In his Anders brief, Borsberry raises three issues that might support an appeal. We agree that all three are frivolous. First, Murry could potentially argue that the sentencing provisions that equate 1 gram of crack with 100 grams of powder cocaine violate the equal protection clause because of their disparate impact on African-Americans and constitute cruel and unusual punishment. In the proceedings below, Murry's counsel requested leave to brief these arguments, which the district court granted. Murry later decided to withdraw these challenges, and for good reason: we have previously rejected both arguments. See United States v. Jones, 54 F.3d 1285, 1293-94 (7th Cir.) (rejecting equal protection argument), cert. denied, 116 S.Ct. 263 (1995); United States v. Smith, 34 F.3d 514, 525 (7th Cir.1994) (holding that 100:1 ratio does not constitute cruel and unusual punishment). Thus, these constitutional challenges to the 100:1 ratio would be frivolous.
Second, the district court departed downward from criminal history category VI to category V in imposing sentence, noting that many of Murry's criminal history points were for traffic offenses. Borsberry suggests that Murry might challenge the district court's refusal to grant a departure to category IV, as was requested. The Court of Appeals, however, has no jurisdiction to review the extent of a downward departure from an otherwise lawful sentence. United States v. Yahne, 64 F.3d 1091, 1094 (7th Cir.1995). Thus, an appeal based on this issue would be frivolous.
Finally, Murry could potentially challenge the assessment of criminal history points for his traffic offenses, which include three convictions for driving with a revoked license and one conviction for reckless driving. Murry received jail sentences of over 30 days for each of these convictions. The guidelines explicitly state that these offenses count toward a defendant's criminal history if a jail term of over 30 days is imposed. U.S.S.G. § 4A1.2(c)(1). Thus, any argument that criminal history points should not have been applied to the traffic violations would be frivolous.

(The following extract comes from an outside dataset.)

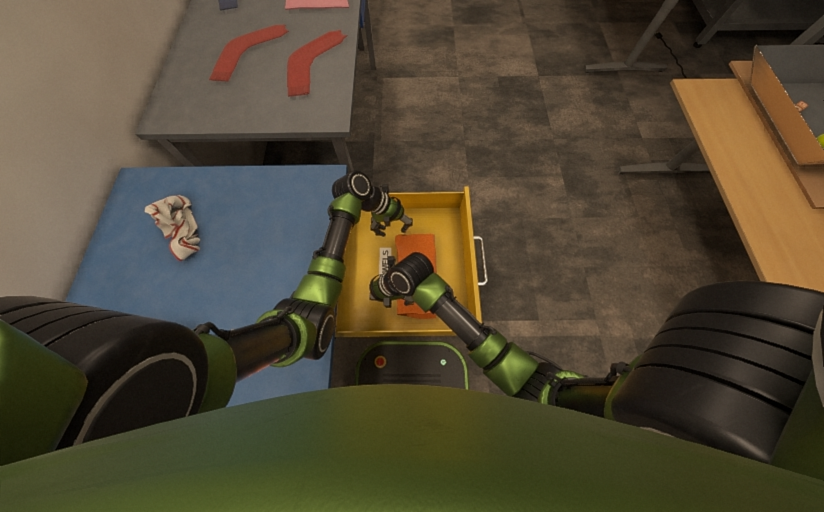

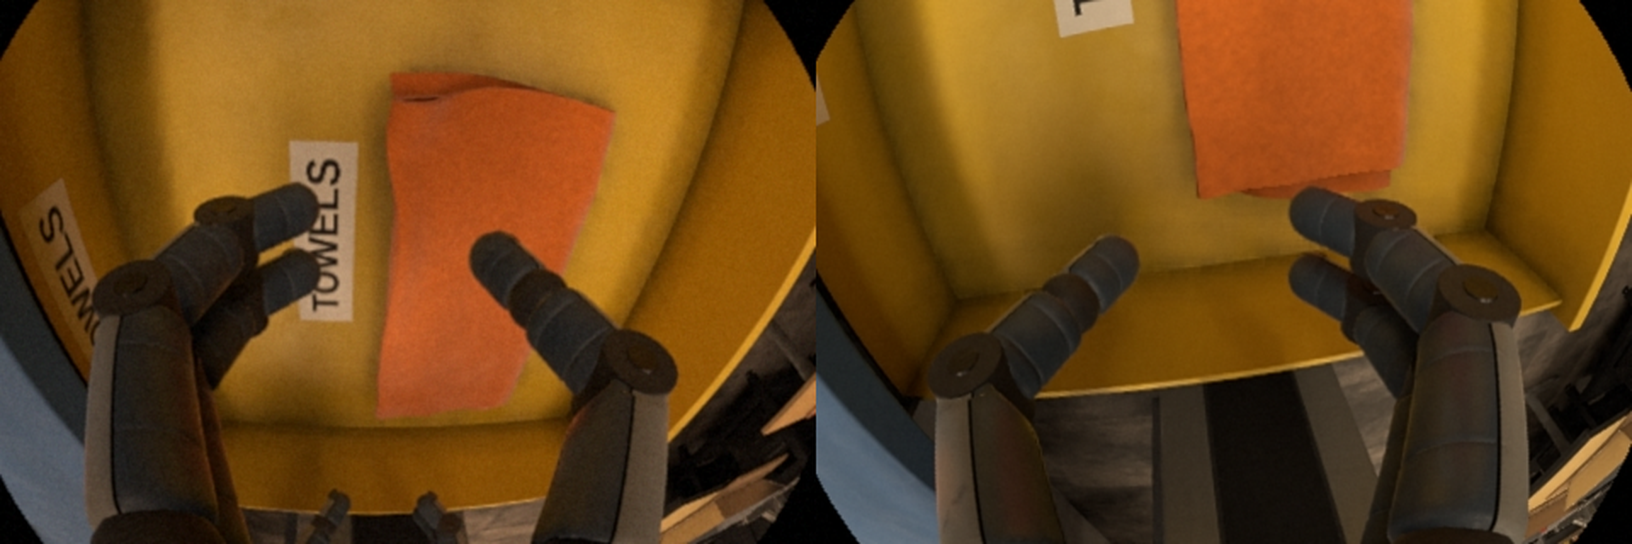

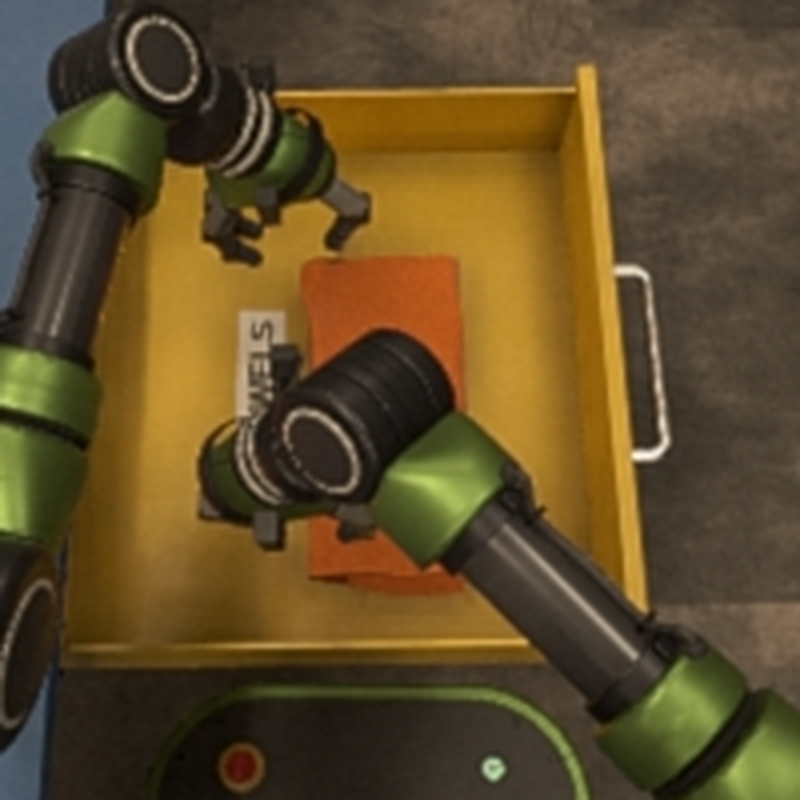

Our independent examination of the record revealed one additional potential argument. The presentence report states that the probation office was unable to verify that Murry was represented by counsel in the trials where he was convicted of the traffic violations. Because he received terms of imprisonment for these convictions, he had a right to counsel under the Sixth Amendment. Faretta v. California, 422 U.S. 806, 807 (1975). If Murry establishes that he was convicted of the traffic offenses in violation of his right to counsel, the convictions may not be used to enhance his current sentence. United States v. Hoggard, 61 F.3d 540, 542 (7th Cir.1995); cf. Custis v. United States, 114 S.Ct. 1732, 1737-39 (1994). All four of the traffic violations were prosecuted in the Peoria traffic court. While noting that the Peoria traffic court files did not indicate whether Murry was represented by counsel, the presentence report states that the Peoria traffic court follows a policy of assigning public defenders to represent defendants when a term of imprisonment may be imposed. The Peoria traffic court thus has a "custom and practice" of insuring that defendants are granted their Sixth Amendment right to counsel, and we will presume that this practice was followed unless Murry introduces evidence to the contrary. Hoggard, 61 F.3d at 543. The record contains no evidence that Murry was deprived of his right to counsel in the Peoria traffic court. Thus, any appeal on this issue would be frivolous.
After reviewing the record, we agree that any appeal from Murry's conviction and sentence would be frivolous. Therefore, we GRANT counsel's motion to withdraw and DISMISS the appeal.